Courts are increasingly taking a close look at the validity of climate change lawsuits against oil producers. And for good reason: These cases severely test the boundaries of court jurisdiction, the breadth of tort law, the protections of due process and even the sanctity of free speech.
As one example of this scrutiny, last Oct. 3, the U.S. Supreme Court signaled a serious interest in the proper forum and scope for climate change litigation.
In Suncor Energy (U.S.A.) Inc. v. Board of County Commissioners of Boulder County
, the Supreme Court
invited the solicitor general of the United States to weigh in, even though the United States is not a party to the litigation. The federal government is invited to file a brief with an official legal opinion of the federal government about the questions presented regarding the role of federal and state courts and the scope of federal and state common law for evaluating lawsuits alleging climate change injuries from fossil fuel production and consumption. These invitations are rare.
All of the cases similar to Suncor percolating across the country are focused on suing companies for the effects of climate change. Yet, each of these lawsuits also tack on “consumer deception” and related “greenwashing” claims. Both categories get a lot of attention, but the latter deserves special inspection.

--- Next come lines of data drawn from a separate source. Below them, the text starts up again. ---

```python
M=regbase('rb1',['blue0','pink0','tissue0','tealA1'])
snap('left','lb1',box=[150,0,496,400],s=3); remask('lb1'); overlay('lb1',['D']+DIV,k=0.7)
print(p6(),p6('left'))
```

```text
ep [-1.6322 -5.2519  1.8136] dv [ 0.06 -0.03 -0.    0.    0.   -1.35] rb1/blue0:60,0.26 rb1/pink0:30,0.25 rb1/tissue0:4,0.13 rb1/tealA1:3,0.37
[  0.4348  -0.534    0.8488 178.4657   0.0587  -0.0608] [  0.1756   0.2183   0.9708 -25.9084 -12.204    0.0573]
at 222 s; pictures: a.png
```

These so-called deception claims sometimes allege that the companies downplayed the impacts of climate change despite that there is no affirmative duty to share everything you know, especially when consumers in the market have access to the same information.

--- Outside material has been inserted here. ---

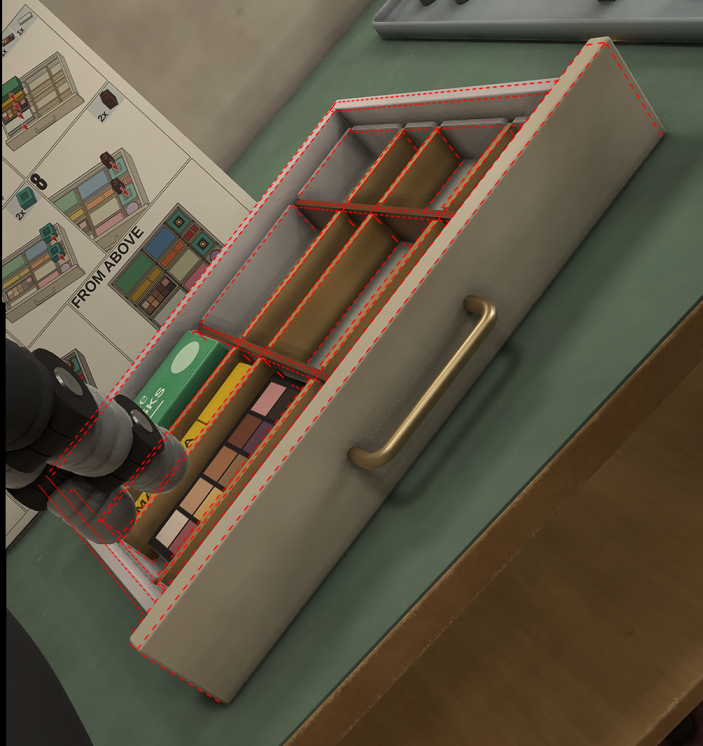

Other times the greenwashing claims allege that the companies should not have been allowed to advertise about efforts they are making toward developing cleaner energy because these efforts were not as robust as the plaintiffs would have liked. Indeed, in several cases, the plaintiffs have essentially stated that these companies should not have been allowed to speak about their environmental successes because the only clean fossil fuel is no fossil fuel.
These consumer deception lawsuits are direct attacks on rights to speak and the corollary rights to not be compelled to speak. But there should be no climate change exception to free speech.
In 2019, Justice
Samuel Alito penned an important dissenting opinion from a decision by the Supreme Court not to hear an appeal in
National Review, Inc. v. Mann. He saw the denial as a lost opportunity to underscore that traditional and ordinary principles protecting free speech to promote discourse should apply within climate change discussions specifically.
Justice Alito noted that “To ensure that our democracy is preserved and is permitted to flourish, this Court must closely scrutinize any restrictions on the statements that can be made on important public policy issues. Otherwise, such restrictions can easily be used to silence the expression of unpopular views.”
Free speech is an invaluable thing with a fragility that counsels constant vigilance for its protection.